Парень открыл один глаз, посмотрел на меня, оценивающе, без злобы, и снова закрыл.
— У таких, как я, он всегда тут проходит, — ответил он тихо. — Первый раз, красавчик?
— Ага.
— Первоход, — резюмировал он и продолжил свой беззвучный гимн.
Часы на стене коридора, видимые через прутья решётки, показывали без четверти полдень. До Рождества оставалось двенадцать часов. И потянулись они в невыносимой скуке.
Сначала увели бомжей. Потом забрали ноющего толстячка. И почти сразу певца. Остался я один.
Я не спал. Ровно в полночь где-то далеко, сквозь два этажа казённых перекрытий, донёсся слабый удар колокола — кажется, с близлежащей пресвитерианской церкви. Где-то в Лос-Анджелесе сейчас зажигались огни на ёлках, открывались подарки, целовались под омелой. Сотрудники Ловеласа тоже поздравляли друг друга. Я старался не думать о зайках, о Китти… Зачем себя мучать? Думал о несравненной Мэрилин. Ну и чуть-чуть о Мэй. Интересно, получится у нас с ней еще разок? С этой мыслью я закрыл глаза и уснул.
* * *
Утром, в семь, без какой-либо торжественности и почти без слов, в камеру вошли двое в форме окружного шерифа — в тёмно-зелёных кителях с золотистыми звёздами шерифа графства Лос-Анджелес, с наплечными ремнями и кобурами. Меня вывели в коридор, на запястьях защёлкнули свежие наручники — на сей раз спереди. В тех же сорочке и брюках, в которых меня брали, в том же помятом за ночь смокинге, без галстука, без ремня, без запонок, с осунувшейся за ночь физиономией и щетиной, — я был выведен из «дивизиона Голливуд» через парадный выход.
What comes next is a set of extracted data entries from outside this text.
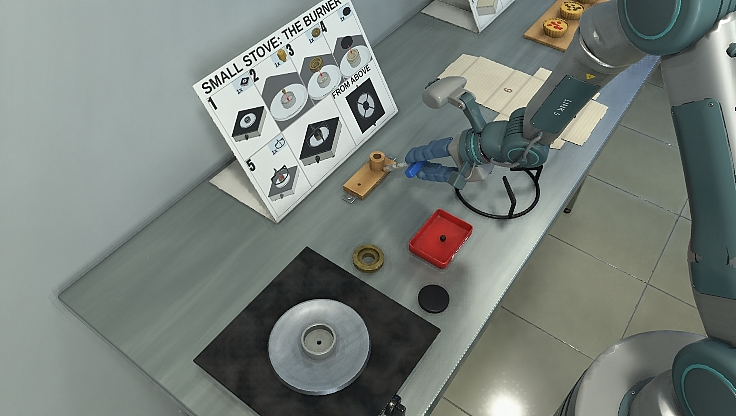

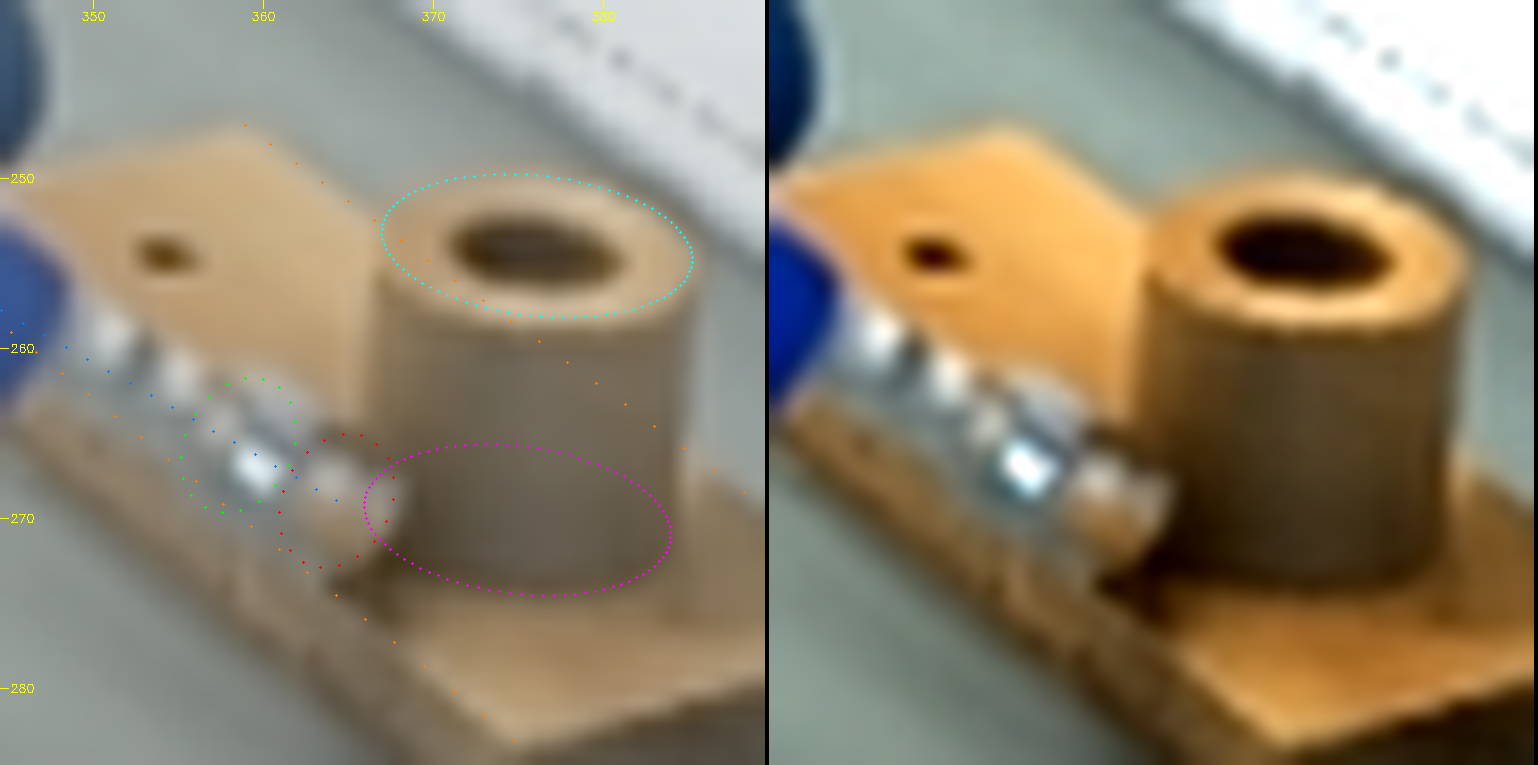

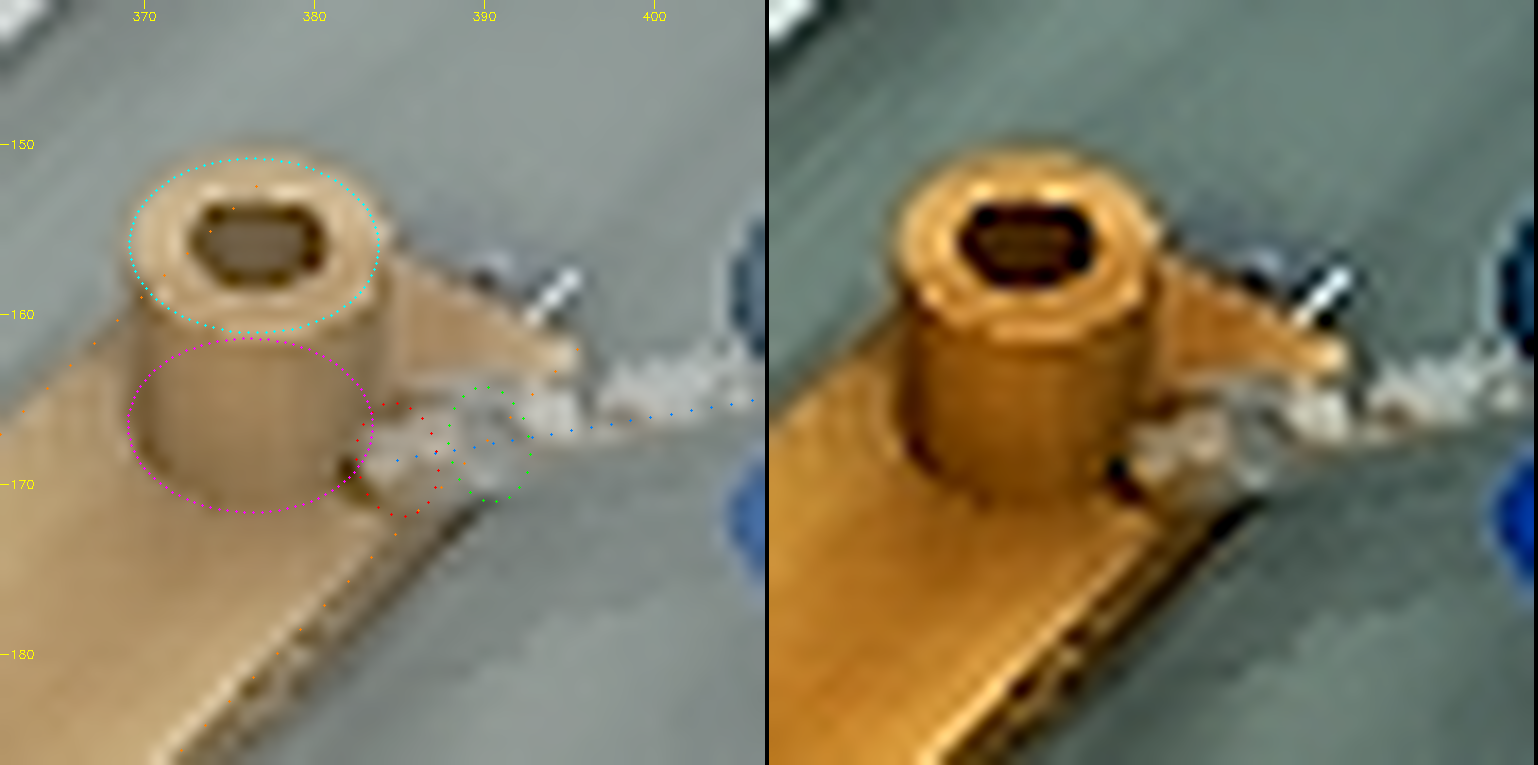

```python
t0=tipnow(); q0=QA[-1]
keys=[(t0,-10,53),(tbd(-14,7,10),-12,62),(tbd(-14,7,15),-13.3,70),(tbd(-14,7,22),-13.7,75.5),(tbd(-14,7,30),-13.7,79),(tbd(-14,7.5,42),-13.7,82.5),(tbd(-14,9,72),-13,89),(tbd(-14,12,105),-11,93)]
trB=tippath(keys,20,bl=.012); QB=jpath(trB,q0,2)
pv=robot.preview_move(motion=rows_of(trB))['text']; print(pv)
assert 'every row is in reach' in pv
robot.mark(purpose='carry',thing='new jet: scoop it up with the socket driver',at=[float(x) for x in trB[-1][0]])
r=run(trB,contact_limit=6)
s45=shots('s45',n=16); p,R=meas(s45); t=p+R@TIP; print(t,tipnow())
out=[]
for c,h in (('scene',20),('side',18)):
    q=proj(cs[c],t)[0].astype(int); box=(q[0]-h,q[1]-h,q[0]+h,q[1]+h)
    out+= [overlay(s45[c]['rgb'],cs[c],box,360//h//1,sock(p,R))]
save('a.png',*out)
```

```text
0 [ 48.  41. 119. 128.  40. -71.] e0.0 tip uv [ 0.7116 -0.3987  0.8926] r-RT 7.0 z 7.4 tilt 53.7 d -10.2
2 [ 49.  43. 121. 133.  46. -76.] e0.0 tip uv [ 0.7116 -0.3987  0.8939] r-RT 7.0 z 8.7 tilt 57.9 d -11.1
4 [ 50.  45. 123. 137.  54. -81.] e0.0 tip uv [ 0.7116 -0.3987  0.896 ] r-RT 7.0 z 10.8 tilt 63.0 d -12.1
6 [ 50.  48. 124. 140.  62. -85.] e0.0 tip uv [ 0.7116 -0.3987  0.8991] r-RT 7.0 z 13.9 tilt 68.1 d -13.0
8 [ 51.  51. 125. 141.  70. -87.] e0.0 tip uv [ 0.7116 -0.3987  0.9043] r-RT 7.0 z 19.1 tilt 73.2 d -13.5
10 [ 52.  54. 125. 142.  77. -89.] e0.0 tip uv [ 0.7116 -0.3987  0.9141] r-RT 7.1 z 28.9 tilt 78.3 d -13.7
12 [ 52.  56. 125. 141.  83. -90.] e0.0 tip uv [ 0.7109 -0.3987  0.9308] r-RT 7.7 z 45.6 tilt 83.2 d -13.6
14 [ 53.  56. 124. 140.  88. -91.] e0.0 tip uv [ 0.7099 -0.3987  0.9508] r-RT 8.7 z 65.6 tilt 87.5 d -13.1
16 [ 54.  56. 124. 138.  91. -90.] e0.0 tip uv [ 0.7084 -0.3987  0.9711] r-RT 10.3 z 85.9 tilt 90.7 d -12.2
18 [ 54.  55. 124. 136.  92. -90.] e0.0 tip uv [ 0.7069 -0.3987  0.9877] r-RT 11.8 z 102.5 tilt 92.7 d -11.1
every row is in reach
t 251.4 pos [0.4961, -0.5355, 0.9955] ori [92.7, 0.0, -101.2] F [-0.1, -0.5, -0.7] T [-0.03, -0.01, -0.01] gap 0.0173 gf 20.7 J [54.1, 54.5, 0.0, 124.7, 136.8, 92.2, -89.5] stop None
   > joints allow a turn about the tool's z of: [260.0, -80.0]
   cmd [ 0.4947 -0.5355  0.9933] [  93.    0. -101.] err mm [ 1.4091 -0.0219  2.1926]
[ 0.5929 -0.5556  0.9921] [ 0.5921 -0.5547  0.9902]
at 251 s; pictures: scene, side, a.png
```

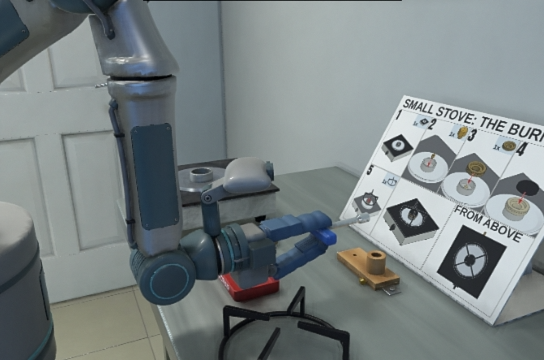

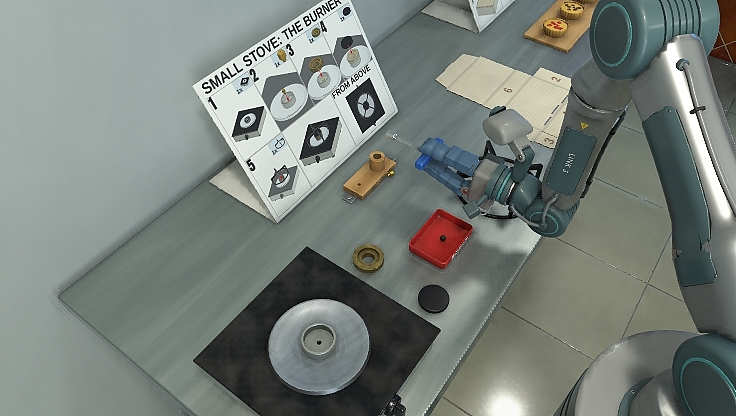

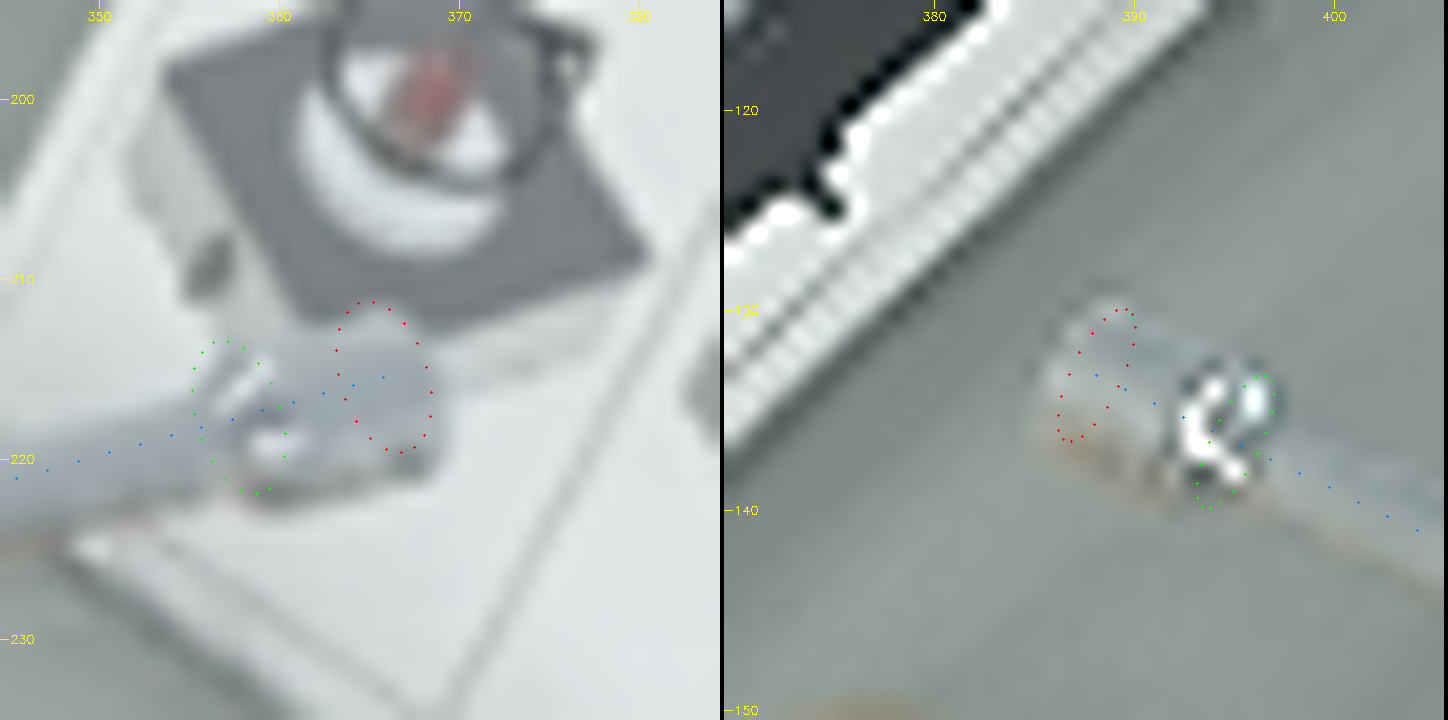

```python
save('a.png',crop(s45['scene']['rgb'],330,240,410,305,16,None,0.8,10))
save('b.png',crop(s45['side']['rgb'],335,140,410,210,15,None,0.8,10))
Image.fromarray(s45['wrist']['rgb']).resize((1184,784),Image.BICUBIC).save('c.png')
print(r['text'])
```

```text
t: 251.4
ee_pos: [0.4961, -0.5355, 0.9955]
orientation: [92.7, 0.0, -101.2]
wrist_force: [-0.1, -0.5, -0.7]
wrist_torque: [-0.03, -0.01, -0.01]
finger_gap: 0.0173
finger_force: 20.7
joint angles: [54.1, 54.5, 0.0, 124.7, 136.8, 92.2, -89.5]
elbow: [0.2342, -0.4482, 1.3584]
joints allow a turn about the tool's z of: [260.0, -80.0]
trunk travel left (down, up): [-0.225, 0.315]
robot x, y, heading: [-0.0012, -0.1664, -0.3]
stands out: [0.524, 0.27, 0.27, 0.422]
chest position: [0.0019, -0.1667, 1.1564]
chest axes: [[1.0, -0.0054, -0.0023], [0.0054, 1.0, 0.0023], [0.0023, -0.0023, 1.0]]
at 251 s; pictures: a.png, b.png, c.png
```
И оказался прямо в эпицентре.
На крыльце, перед чугунными ступенями, освещёнными утренним солнцем калифорнийского декабря, толпились журналисты. Их стало уже не четверо — десять или двенадцать плюс оцепление из копов. С блокнотами, с микрофонами на проводах, с громоздкими камерами наперевес. Посыпались вспышки, я даже прикрыл глаза.
Подобного приема я ожидал, успел обдумать свои действия — ни в коем случае нельзя на камеру закрываться руками. Особенно если руки в наручниках. Снимок «человек загораживается ладонью от объектива» в любой газете мира читается одинаково: «виновен, и сам это знает, ему стыдно». А вот «человек идёт сквозь толпу прямо, с поднятой головой и улыбкой» — это уже совсем другая картинка. Это картинка «травля невиновного», «политический заказ», «давление на свободу слова». Через сутки эту картинку начнут перепечатывать всё те же издания, которые сейчас её снимают, только с другими подписями.
Я выпрямил спину. Поднял подбородок ровно настолько, чтобы получился правильный угол. Раздвинул губы в улыбке — не самодовольной, но уверенной, той самой, какая получается у человека, искренне считающего, что произошло какое-то нелепое недоразумение и он скоро будет дома. И пошёл по ступенькам вниз, ровным неспешным шагом, не убыстряя и не замедляя, словно вышел не из дивизиона под охраной копов, а из ресторана «Романофф» на Беверли-Хиллз, где отужинал с приятным обществом.
— Мистер Миллер! Мистер Миллер! — тут же посыпались крики журналистов — Признаёте ли вы обвинения⁈
— Скажите хоть пару слов нашим читателям!
— Это правда, что вас экстрадируют в Техас?
— Что вы скажете о бойкоте, объявленном журналам Лигой нравственности⁈
— Для меня и для всего «Ловеласа» — я решил ответить только на последний вопрос — Это большая трагедия. Сотрудники издательства уже заказывают черные одежды.